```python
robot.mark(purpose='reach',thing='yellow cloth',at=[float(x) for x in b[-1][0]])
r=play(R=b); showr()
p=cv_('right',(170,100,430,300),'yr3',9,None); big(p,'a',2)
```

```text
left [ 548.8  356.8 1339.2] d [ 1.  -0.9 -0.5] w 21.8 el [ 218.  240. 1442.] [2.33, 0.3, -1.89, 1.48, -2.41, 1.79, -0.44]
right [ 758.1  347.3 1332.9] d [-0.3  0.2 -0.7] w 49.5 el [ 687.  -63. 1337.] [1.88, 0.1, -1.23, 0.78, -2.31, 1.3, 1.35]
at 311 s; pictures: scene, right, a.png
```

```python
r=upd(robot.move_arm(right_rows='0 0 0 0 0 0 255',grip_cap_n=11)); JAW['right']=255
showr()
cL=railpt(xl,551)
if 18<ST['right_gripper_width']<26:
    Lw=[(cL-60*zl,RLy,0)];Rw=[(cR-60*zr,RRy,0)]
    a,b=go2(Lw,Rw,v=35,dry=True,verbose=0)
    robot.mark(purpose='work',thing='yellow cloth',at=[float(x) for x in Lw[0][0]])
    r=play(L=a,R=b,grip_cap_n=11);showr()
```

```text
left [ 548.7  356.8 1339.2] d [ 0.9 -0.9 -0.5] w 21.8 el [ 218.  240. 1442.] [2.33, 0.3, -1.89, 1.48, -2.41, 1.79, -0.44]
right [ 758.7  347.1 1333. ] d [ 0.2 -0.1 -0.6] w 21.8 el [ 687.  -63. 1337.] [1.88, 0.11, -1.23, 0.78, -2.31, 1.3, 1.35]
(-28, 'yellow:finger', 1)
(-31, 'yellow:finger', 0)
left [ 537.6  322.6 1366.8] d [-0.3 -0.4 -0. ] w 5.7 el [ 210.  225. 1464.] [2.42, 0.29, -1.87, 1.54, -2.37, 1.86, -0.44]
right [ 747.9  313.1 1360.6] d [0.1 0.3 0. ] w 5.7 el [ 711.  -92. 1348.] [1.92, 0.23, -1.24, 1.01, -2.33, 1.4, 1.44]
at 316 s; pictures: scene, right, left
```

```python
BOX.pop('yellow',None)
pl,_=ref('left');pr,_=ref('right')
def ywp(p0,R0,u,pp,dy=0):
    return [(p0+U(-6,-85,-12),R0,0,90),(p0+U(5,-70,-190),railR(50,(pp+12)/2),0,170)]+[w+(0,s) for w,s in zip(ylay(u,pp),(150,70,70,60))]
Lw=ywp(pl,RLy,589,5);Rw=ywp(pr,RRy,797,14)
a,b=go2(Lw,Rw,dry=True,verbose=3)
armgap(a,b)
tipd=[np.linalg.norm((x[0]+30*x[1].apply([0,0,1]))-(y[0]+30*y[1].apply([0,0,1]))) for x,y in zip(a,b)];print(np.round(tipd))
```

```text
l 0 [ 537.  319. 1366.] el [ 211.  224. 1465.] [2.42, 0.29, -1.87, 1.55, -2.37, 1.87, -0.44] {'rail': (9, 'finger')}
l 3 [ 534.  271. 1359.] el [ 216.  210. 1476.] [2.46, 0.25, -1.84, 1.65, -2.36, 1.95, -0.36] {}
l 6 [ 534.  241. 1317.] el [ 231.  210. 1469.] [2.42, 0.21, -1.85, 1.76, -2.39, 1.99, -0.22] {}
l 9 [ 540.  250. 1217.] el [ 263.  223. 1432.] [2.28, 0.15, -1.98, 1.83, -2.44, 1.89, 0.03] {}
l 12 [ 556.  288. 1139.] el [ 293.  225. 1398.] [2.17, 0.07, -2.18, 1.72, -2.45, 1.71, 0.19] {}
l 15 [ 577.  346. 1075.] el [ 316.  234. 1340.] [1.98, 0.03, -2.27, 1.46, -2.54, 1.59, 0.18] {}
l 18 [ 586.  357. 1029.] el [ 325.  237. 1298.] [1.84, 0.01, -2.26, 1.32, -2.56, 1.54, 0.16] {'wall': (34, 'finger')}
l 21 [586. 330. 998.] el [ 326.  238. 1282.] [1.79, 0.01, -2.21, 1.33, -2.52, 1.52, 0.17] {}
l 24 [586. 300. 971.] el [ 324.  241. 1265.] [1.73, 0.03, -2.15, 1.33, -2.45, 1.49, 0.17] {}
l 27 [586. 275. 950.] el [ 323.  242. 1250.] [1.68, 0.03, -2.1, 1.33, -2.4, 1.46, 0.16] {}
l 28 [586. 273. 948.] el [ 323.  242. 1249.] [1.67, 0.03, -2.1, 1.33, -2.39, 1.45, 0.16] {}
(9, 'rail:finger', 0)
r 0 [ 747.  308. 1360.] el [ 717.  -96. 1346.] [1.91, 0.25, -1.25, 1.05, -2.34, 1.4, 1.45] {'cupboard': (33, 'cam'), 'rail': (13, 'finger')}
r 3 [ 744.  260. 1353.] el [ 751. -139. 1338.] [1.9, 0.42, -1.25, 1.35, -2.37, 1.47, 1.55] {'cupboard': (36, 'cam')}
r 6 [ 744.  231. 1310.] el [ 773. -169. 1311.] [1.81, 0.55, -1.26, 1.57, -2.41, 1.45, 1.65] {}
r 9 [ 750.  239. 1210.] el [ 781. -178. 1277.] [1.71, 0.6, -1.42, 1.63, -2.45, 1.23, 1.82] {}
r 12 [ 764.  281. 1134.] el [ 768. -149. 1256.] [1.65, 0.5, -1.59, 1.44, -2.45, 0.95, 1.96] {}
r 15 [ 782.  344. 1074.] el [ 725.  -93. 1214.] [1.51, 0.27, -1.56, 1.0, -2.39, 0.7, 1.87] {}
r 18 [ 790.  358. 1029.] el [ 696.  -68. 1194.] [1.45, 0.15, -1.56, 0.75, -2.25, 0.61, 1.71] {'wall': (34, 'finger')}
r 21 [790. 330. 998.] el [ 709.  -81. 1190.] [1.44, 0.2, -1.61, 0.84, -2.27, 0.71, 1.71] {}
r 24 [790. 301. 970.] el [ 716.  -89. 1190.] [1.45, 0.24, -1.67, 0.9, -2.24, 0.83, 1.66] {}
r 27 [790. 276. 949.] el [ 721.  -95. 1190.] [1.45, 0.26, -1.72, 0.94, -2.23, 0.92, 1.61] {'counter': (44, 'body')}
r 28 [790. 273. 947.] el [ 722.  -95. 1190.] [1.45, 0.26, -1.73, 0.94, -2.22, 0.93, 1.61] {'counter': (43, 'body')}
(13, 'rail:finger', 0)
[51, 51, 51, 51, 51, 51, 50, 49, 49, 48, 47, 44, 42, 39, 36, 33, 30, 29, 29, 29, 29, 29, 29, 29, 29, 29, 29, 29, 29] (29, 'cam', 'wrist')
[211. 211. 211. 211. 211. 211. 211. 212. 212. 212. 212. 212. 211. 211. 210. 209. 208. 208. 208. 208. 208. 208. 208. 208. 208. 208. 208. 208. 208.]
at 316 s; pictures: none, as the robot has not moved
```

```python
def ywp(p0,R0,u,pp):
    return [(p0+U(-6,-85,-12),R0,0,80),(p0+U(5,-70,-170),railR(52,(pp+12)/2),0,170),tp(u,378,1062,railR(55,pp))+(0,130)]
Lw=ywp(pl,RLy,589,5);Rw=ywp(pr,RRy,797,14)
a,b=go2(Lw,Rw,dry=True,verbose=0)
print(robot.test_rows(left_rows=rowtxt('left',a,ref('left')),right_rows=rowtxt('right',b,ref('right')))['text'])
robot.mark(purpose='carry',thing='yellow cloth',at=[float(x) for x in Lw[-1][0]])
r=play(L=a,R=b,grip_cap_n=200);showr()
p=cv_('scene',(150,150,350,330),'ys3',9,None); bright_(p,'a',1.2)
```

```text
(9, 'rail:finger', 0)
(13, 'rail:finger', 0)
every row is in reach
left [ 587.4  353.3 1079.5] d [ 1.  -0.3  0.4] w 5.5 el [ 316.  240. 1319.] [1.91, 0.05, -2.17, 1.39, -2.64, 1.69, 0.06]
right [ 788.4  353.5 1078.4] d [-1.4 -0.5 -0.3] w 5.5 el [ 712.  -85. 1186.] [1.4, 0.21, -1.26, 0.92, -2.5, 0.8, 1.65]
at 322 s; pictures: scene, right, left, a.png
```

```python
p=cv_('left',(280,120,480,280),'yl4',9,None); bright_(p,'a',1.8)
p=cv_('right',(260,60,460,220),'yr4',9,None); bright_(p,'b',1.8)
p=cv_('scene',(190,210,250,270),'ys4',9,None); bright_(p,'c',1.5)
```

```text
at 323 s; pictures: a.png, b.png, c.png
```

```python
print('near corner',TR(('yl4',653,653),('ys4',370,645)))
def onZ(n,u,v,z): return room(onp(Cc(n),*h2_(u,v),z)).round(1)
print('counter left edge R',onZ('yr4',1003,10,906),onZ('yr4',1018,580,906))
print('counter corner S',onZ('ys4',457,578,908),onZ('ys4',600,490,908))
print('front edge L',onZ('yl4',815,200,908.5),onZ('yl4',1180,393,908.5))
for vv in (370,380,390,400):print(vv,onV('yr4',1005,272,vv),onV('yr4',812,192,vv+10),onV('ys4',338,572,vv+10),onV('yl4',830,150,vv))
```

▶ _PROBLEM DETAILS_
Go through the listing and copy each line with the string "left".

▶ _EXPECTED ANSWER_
left [ 548.8  356.8 1339.2] d [ 1.  -0.9 -0.5] w 21.8 el [ 218.  240. 1442.] [2.33, 0.3, -1.89, 1.48, -2.41, 1.79, -0.44]
left [ 548.7  356.8 1339.2] d [ 0.9 -0.9 -0.5] w 21.8 el [ 218.  240. 1442.] [2.33, 0.3, -1.89, 1.48, -2.41, 1.79, -0.44]
left [ 537.6  322.6 1366.8] d [-0.3 -0.4 -0. ] w 5.7 el [ 210.  225. 1464.] [2.42, 0.29, -1.87, 1.54, -2.37, 1.86, -0.44]
at 316 s; pictures: scene, right, left
pl,_=ref('left');pr,_=ref('right')
print(robot.test_rows(left_rows=rowtxt('left',a,ref('left')),right_rows=rowtxt('right',b,ref('right')))['text'])
left [ 587.4  353.3 1079.5] d [ 1.  -0.3  0.4] w 5.5 el [ 316.  240. 1319.] [1.91, 0.05, -2.17, 1.39, -2.64, 1.69, 0.06]
at 322 s; pictures: scene, right, left, a.png
p=cv_('left',(280,120,480,280),'yl4',9,None); bright_(p,'a',1.8)
print('counter left edge R',onZ('yr4',1003,10,906),onZ('yr4',1018,580,906))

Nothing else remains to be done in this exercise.